札幌市が19日までに、北海道フットボールクラブ(HFC)に対し、1億円を上限に補助金を支出する方針を決めたとことが明らかとなった。一方、北海道は20日までに今年度中の補助金の支出は見送る方針を固めた。この問題は、経営難にあえぐ北海道フットボールクラブが、来春までに不足する約四億円の運転資金について、今年8月に札幌市や北海道に財政支援を求めていたもの。

札幌市が決めたのは補助金支出で、補正予算案を12月上旬の定例市議会に提出する。ただし、ここで市議会を通過しないと補助金は認められない。札幌市が補助金支出に踏み切ったのは、コンサドーレ札幌の役割について考慮したため。「道民、市民を元気づけ、地域に果たす役割を考慮すると、経営が安定するまで一定期間の財政支援はやむを得ない」という立場をとる。そのため、2000年度以降も補助金による支援を継続し、その期間は最長で6年(6年後にはHFC設立10年を迎える)。補助金の支出には名目と使用途が必ず必要だが、これは、ユースの運営費や、北海道に位置することによる、他チームに比べて高くつく遠征費などに対して補助する予定。金額は年度ごとに決める。

これに対し、北海道は、12月に行われる定例道議会にHFCへの補助金を組み込んだ補正予算案を計上しない。当初、堀達也知事は札幌市と歩調を合わせて財政支援を行う意向を示していたが、見送られた。これは、道議会の一部に追加支援に根強い反発があるほか、市・道の他に支援を求められている道経済界からの支援の詳細が不明なことにもよる。
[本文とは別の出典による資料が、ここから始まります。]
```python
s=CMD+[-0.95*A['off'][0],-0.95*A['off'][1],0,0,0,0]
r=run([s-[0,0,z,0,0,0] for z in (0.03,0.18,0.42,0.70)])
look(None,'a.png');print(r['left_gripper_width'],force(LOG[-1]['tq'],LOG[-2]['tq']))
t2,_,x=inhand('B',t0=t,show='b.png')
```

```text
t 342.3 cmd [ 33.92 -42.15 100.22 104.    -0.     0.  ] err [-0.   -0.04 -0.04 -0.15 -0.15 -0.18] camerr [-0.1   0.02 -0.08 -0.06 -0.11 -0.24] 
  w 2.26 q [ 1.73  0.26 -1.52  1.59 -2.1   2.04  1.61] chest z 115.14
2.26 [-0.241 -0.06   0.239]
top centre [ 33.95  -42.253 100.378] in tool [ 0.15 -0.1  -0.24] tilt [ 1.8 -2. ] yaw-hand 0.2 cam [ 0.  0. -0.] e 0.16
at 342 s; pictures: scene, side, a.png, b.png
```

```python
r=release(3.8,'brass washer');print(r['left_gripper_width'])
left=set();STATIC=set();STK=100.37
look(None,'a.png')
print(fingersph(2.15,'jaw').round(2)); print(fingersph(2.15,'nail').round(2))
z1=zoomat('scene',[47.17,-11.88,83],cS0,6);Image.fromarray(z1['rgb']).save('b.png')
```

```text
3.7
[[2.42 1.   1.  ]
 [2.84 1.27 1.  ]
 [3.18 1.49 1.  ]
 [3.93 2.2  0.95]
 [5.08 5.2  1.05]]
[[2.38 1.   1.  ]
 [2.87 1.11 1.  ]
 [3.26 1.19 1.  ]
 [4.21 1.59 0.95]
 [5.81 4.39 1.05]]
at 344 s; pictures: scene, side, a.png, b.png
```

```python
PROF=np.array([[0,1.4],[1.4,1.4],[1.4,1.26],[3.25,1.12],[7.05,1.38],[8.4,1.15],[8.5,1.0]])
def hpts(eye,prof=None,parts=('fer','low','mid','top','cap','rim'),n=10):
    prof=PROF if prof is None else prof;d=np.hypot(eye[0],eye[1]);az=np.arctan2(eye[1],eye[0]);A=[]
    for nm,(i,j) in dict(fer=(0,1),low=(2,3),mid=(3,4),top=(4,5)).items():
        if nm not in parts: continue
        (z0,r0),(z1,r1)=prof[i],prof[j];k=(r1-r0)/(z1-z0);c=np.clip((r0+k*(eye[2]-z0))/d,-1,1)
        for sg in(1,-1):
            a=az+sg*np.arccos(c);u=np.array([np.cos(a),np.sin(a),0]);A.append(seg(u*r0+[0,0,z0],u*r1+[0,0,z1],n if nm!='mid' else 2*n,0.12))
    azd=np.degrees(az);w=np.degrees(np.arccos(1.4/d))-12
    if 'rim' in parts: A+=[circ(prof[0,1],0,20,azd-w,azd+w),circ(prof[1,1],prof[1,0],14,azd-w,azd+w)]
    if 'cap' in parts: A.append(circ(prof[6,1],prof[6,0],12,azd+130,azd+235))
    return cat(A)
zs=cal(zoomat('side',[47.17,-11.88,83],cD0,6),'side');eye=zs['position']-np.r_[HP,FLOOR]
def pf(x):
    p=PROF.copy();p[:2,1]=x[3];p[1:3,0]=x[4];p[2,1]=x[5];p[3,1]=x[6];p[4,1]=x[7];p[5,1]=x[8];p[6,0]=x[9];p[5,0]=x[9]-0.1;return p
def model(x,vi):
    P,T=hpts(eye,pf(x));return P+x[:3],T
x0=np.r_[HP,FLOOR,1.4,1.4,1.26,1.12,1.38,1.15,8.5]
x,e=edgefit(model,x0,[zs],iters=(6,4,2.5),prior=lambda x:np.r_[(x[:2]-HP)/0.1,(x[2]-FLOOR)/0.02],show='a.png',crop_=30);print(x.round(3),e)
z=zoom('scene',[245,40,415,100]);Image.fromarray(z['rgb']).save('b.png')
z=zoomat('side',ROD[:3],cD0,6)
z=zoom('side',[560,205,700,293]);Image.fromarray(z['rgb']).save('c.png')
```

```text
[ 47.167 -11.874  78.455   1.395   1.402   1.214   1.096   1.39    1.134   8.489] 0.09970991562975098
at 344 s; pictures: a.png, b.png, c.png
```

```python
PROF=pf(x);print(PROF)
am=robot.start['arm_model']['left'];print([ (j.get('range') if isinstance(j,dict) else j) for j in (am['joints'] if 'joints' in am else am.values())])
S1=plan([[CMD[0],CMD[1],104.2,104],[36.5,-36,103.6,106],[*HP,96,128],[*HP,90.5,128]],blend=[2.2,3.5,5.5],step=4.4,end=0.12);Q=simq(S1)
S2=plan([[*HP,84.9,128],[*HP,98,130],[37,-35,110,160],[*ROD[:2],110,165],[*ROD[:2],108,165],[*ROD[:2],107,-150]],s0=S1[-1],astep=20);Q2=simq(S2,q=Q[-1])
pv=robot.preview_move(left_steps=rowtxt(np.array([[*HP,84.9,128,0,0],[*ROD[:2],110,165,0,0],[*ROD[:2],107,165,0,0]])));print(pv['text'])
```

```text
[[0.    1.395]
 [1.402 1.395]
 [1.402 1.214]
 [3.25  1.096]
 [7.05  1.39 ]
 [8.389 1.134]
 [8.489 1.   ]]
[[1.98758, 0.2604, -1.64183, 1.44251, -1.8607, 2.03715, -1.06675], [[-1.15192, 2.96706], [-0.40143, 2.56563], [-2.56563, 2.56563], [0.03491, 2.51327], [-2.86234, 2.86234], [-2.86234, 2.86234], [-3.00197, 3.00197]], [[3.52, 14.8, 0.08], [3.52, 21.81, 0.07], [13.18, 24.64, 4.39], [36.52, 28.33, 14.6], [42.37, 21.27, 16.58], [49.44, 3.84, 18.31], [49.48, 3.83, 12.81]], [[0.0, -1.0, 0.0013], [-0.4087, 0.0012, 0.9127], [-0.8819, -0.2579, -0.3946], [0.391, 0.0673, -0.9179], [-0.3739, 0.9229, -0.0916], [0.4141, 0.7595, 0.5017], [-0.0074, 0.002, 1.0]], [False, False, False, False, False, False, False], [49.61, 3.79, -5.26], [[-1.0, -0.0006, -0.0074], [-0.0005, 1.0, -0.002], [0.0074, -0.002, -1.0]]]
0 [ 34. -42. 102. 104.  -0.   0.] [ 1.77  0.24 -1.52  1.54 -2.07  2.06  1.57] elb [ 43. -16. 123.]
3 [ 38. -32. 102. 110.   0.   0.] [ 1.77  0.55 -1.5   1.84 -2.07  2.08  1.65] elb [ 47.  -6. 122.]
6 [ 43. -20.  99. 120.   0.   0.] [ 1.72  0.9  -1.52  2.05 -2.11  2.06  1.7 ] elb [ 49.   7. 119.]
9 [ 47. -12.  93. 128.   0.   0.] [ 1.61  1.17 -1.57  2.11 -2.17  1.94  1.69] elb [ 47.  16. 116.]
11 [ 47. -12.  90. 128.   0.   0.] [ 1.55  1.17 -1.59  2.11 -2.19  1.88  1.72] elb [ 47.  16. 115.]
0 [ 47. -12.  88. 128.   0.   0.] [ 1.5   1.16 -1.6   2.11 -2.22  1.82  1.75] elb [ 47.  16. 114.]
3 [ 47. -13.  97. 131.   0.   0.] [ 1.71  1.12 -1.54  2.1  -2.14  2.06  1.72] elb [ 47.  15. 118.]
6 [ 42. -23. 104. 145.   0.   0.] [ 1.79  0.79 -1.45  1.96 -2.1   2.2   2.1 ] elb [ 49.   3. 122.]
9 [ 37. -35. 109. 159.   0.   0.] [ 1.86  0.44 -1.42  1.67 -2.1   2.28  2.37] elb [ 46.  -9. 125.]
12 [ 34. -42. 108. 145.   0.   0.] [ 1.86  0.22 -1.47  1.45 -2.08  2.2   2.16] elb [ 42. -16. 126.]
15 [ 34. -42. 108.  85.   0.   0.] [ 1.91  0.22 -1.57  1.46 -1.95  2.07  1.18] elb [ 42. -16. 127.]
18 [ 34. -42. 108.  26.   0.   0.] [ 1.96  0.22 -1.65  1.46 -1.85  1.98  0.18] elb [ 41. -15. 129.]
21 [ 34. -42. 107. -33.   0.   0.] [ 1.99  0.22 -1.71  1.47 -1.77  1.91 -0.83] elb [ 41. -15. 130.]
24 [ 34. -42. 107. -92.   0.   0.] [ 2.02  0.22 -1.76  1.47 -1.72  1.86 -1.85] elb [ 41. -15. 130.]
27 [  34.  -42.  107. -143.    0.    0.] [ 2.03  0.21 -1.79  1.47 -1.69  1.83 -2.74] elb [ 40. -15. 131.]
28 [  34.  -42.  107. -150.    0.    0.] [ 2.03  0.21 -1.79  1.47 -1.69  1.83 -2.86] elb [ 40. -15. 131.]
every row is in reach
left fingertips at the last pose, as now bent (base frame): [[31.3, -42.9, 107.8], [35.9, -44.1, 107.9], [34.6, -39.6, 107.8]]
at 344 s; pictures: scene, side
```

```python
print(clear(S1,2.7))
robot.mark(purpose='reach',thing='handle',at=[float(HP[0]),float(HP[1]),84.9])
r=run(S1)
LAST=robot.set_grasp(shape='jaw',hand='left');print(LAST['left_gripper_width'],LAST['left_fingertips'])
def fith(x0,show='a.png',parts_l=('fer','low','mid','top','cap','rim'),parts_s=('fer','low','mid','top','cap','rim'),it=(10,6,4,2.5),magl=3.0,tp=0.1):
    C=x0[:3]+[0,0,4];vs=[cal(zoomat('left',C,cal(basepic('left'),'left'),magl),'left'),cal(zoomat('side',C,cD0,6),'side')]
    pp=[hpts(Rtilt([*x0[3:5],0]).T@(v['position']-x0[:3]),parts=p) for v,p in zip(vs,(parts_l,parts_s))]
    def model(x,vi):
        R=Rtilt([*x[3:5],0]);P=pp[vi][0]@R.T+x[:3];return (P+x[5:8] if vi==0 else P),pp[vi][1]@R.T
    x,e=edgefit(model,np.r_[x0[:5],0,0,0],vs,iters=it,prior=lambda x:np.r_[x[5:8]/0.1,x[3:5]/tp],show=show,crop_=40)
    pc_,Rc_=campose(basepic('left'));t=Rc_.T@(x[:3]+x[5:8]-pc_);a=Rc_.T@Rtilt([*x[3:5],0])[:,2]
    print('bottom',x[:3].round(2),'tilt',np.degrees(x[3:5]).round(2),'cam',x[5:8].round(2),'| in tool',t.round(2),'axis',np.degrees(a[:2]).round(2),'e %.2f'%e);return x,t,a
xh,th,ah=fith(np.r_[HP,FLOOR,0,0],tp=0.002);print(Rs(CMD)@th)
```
今年度予算案への計上は見送られたが来年度以降の予算案で補助金支出などの支援を行う含みを持たしたものとなっている。

市、道の態度が明らかになったことで、以下のように、今年度はやりくりすると見られている。HFCは今年度中に4億円の運転資金の不足が見込まれていた。このうち年末までの第3四半期に不足が見込まれている2億円の運転資金は、後援会が約5千万円集まったことにより、残りを道内経済界からの支援5千万円、札幌市からの1億円で資金ショートを回避。年が明けて、1月から3月の第4四半期に不足する残り2億円は短期融資で乗り切る。

HFCの現在の累積赤字は30億8千万円。今回のHFCの支援要請は、今年度不足する運転資金に関してのものだが、財政支援に関しては市議会道議会ともに根強い反対があるのも事実。これまでに、市・道共に1億5千万円の出資、98年度に5億円の融資をしている。この問題に関しては、コンササポの手で、支援を求める10万人署名が実施される一方、税金投入反対派の人達による陳情書提出といった活動も起きた。コンサを取り巻き、多くの人と意見が飛び交い、発足わずか四年のコンサドーレが、良きにつけ悪しきにつけそれだけの人に影響を与えるほど大きな存在になったことを感じさせる。今回の支援要請にあたり、長期の経営健全化計画の提出が求められているが、HFCが今月下旬にまとめることになっており、その内容にサポーターの注目も集まっている。